As he correctly maintains, “We should strive to cultivate, not demonize, these sorts of interactions.” Instead, Pearl and other pharmascolds call on the public to distrust “the physicians and university researchers who consult the most with industry, yet it’s often these experts who are the smartest scientists or the most experienced clinicians – that’s why companies seek them out.” Instead of viewing these relationships as conflicts, Shaywtiz maintains that innovation between industry and physicians represents “interdependence,” and “drug development is far too important, and far too difficult, for anyone to do by themselves.”
Shaywitz recognized that Pearl and others are “stigmatizing (and increasingly, seeking to exclude) experts who are arguably the most worthy of our admiration.” While industry and some physicians have been bad actors, so has academia, and Shaywitz argues that people “should be careful about generalizing from sensationalized examples to condemn everyone who works in pharma — or in universities, for that matter.”
And while Pearl assigns guilt to pharma and device companies for making large profits, Shaywitz recognizes that making high profits “is the means to the end of fulfilling” a critical mission—” the pursuit of new medicines.”
His article also recognizes how the importance of industry relationships and collaboration will actually grow in the future, despite repeated attempts to stigmatize these interactions because increasingly, physicians will be called upon to explain why certain therapies are necessary.
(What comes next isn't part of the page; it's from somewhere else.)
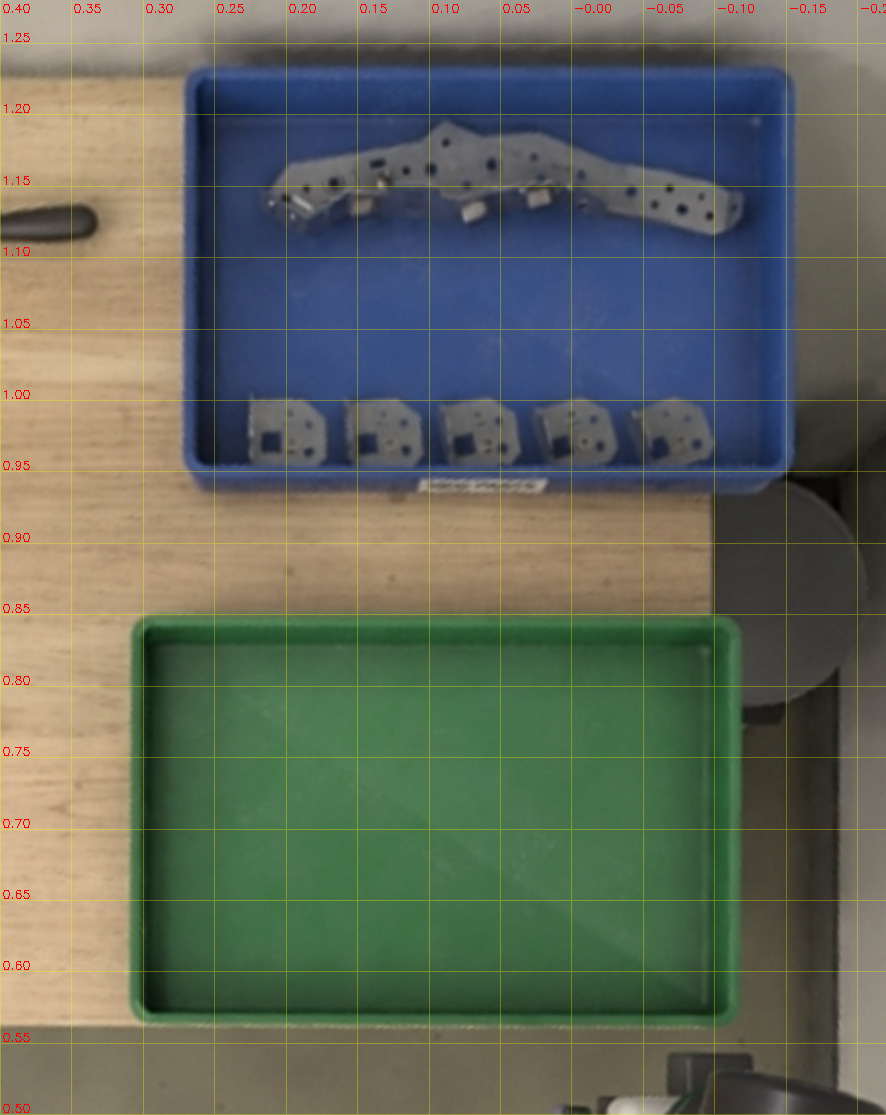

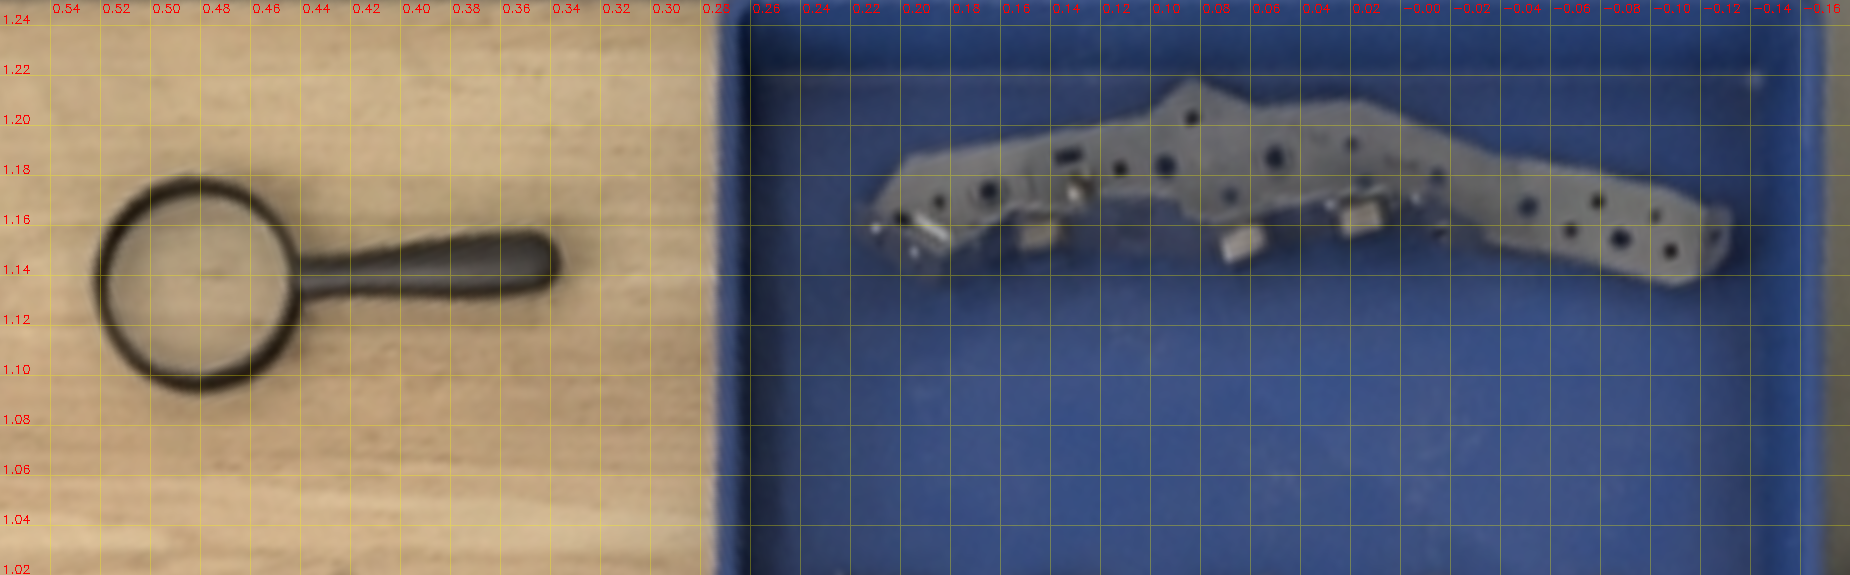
Thus, physicians “will be highly motivated to think especially critically about their therapeutic choices, and are likely to discover many instances where a powerful new medicine turns out to provide the best, most economical option — when total costs are considered.”
On the same side of the coin, “Medical products companies will also be under tremendous pressure to deliver medicines capable of rigorously demonstrating value . To understand what would be worthy of use, drug companies will need to speak to clinicians; rather than stick their heads in the sand, Kaiser physicians should engage with medical product companies, participate in this dialog, and help increase the chances that they’ll be able to prescribe better medicines to patients in the future. Participating experts also deserve to be compensated for their time, as Kaiser can both well appreciate and precisely calculate.”
Shaywitz pointed out that “Emerging information technologies are likely to play increasingly important roles in both assessing and enhancing value . Not surprisingly, leading academic digital health initiatives — including both the Center for Assessment Technology and Continuous Health (CATCH) at MGH and MIT, which I co-founded, and the recently announced Center for Digital Health Innovation (CDHI), at UCSF, both explicitly seek to cultivate partnerships with industry, in particular the tech powerhouses of Cambridge and Silicon Valley.”
Thus, “to have even a fighting chance, stakeholders — pharma companies, university researchers, clinicians, and patients — need to work together, and collaborate as if our future health depends upon it. It probably does,” he concludes.
Moreover, Dr. Glazer maintained that his “30-year experience as an academic psychiatrist collaborating with the pharmaceutical industry belies Dr. Pearl’s insinuation that such activity constitutes “a thinly veiled” promotion to increase sales.” He concluded by noting that “as a patient suffering from a malignant disease, I want whatever it takes to help me live longer. I want doctors who can provide me with extraordinary interventions that include experimental or proprietary therapy. Those doctors collaborate with industry.”